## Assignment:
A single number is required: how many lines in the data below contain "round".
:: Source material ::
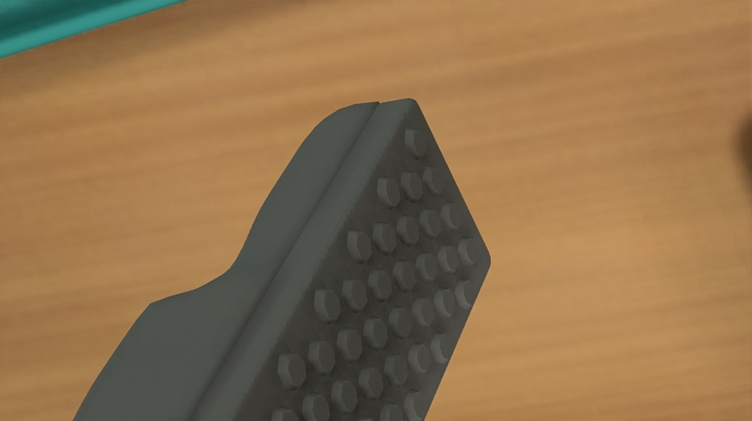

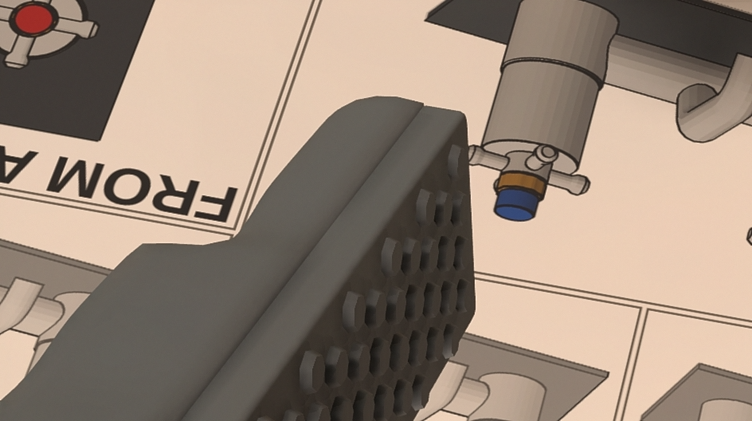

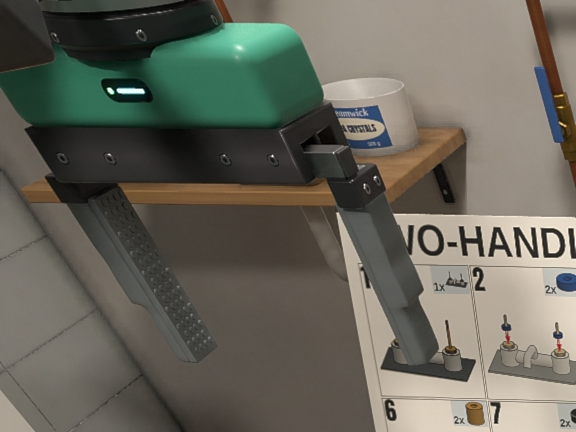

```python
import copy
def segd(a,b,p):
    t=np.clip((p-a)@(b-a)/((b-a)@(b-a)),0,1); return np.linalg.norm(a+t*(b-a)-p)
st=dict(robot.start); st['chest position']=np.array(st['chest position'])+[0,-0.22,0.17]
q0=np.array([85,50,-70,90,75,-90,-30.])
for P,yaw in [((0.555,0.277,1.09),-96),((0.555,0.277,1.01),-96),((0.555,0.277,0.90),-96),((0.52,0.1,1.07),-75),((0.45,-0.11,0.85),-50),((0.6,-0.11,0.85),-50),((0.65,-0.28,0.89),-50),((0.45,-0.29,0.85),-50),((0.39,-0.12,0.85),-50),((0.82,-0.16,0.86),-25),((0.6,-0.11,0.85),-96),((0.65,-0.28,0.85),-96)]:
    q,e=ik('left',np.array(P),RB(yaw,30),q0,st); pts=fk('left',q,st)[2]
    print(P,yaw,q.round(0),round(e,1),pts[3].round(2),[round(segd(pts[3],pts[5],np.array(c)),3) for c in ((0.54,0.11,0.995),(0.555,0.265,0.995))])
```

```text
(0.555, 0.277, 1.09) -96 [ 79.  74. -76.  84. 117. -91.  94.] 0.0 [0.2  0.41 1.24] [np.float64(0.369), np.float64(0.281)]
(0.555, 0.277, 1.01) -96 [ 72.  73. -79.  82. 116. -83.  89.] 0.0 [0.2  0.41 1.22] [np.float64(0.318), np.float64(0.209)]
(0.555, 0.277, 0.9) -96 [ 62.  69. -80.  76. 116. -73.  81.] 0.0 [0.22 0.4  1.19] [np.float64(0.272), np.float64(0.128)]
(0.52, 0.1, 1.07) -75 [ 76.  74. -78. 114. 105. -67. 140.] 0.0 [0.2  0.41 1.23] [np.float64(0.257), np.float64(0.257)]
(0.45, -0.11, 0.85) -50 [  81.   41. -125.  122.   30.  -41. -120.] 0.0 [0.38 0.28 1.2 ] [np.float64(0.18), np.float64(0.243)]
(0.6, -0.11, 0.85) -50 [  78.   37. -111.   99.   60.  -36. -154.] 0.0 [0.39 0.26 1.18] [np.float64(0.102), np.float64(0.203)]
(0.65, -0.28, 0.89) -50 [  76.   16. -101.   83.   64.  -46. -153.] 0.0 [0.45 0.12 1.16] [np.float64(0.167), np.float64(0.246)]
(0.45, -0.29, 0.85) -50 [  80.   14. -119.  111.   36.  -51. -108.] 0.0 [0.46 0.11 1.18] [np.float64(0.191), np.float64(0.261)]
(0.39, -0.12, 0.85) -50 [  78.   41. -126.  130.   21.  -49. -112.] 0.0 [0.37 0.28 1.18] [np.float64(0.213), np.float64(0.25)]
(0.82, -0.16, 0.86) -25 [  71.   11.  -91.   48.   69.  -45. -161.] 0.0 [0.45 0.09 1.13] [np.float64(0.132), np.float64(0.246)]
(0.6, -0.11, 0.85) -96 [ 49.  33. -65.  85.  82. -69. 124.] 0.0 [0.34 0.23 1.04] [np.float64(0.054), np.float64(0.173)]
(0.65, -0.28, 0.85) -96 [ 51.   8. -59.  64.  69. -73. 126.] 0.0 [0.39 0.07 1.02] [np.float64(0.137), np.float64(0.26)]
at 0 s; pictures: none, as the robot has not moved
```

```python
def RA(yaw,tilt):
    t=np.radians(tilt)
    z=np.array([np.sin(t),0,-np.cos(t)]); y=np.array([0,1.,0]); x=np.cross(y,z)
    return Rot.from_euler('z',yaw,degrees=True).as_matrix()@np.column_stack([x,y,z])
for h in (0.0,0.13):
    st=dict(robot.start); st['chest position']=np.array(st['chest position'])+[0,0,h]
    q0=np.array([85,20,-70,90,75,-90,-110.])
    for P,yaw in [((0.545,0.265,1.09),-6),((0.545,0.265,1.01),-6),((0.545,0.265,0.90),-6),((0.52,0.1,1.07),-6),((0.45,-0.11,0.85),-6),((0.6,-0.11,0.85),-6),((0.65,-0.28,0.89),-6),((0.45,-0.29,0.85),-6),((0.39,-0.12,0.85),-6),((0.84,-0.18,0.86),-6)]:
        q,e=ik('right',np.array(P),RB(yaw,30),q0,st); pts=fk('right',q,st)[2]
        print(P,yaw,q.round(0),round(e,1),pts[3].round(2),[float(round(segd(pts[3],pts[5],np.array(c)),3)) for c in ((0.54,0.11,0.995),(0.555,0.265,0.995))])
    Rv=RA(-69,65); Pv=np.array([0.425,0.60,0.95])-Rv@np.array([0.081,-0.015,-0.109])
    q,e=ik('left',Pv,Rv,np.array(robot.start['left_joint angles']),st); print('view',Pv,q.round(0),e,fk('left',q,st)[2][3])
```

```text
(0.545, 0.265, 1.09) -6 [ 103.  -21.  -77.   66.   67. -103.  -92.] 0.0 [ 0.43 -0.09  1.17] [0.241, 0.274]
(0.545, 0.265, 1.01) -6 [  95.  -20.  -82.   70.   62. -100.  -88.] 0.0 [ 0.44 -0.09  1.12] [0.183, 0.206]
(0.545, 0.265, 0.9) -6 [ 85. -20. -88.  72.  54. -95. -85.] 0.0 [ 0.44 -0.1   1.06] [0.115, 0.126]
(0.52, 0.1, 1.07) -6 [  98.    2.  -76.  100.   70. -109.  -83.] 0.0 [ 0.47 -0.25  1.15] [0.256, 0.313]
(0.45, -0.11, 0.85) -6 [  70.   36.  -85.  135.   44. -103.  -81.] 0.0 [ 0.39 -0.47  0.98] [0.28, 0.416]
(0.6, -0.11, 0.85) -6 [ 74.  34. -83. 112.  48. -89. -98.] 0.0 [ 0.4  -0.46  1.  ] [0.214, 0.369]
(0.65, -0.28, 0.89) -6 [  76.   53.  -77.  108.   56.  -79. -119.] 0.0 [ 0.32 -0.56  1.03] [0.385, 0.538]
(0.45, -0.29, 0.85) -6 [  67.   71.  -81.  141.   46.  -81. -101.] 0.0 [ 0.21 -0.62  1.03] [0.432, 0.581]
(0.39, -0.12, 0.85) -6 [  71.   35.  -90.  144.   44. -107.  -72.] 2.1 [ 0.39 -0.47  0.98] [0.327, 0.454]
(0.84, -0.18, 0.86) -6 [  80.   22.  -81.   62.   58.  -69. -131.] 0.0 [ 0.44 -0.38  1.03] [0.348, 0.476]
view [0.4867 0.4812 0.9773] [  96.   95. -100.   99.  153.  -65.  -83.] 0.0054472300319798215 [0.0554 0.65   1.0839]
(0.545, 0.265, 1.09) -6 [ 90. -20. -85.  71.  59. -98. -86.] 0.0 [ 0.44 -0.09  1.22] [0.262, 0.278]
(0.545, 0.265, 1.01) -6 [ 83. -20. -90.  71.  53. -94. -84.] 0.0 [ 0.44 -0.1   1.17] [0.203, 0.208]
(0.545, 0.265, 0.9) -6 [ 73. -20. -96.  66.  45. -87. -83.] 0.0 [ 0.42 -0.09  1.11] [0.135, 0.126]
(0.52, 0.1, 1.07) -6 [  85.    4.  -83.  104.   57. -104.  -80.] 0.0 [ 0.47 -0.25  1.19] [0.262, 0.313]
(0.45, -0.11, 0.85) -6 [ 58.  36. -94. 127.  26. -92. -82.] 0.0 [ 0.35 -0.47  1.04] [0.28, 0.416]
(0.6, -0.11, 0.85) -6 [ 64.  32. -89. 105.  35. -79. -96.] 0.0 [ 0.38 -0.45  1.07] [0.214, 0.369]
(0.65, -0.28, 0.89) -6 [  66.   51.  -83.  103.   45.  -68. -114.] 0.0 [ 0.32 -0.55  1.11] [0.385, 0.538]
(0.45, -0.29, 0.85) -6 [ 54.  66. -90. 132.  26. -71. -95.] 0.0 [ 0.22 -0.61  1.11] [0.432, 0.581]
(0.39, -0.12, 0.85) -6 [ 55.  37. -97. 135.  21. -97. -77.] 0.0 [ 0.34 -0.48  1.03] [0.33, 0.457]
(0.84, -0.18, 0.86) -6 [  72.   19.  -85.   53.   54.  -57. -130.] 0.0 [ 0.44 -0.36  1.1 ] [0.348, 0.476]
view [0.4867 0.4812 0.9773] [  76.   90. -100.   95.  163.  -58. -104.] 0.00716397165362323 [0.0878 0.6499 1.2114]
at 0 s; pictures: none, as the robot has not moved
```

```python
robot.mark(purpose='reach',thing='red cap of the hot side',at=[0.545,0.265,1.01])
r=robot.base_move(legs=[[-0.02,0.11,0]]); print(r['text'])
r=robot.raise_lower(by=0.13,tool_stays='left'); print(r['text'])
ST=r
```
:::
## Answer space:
3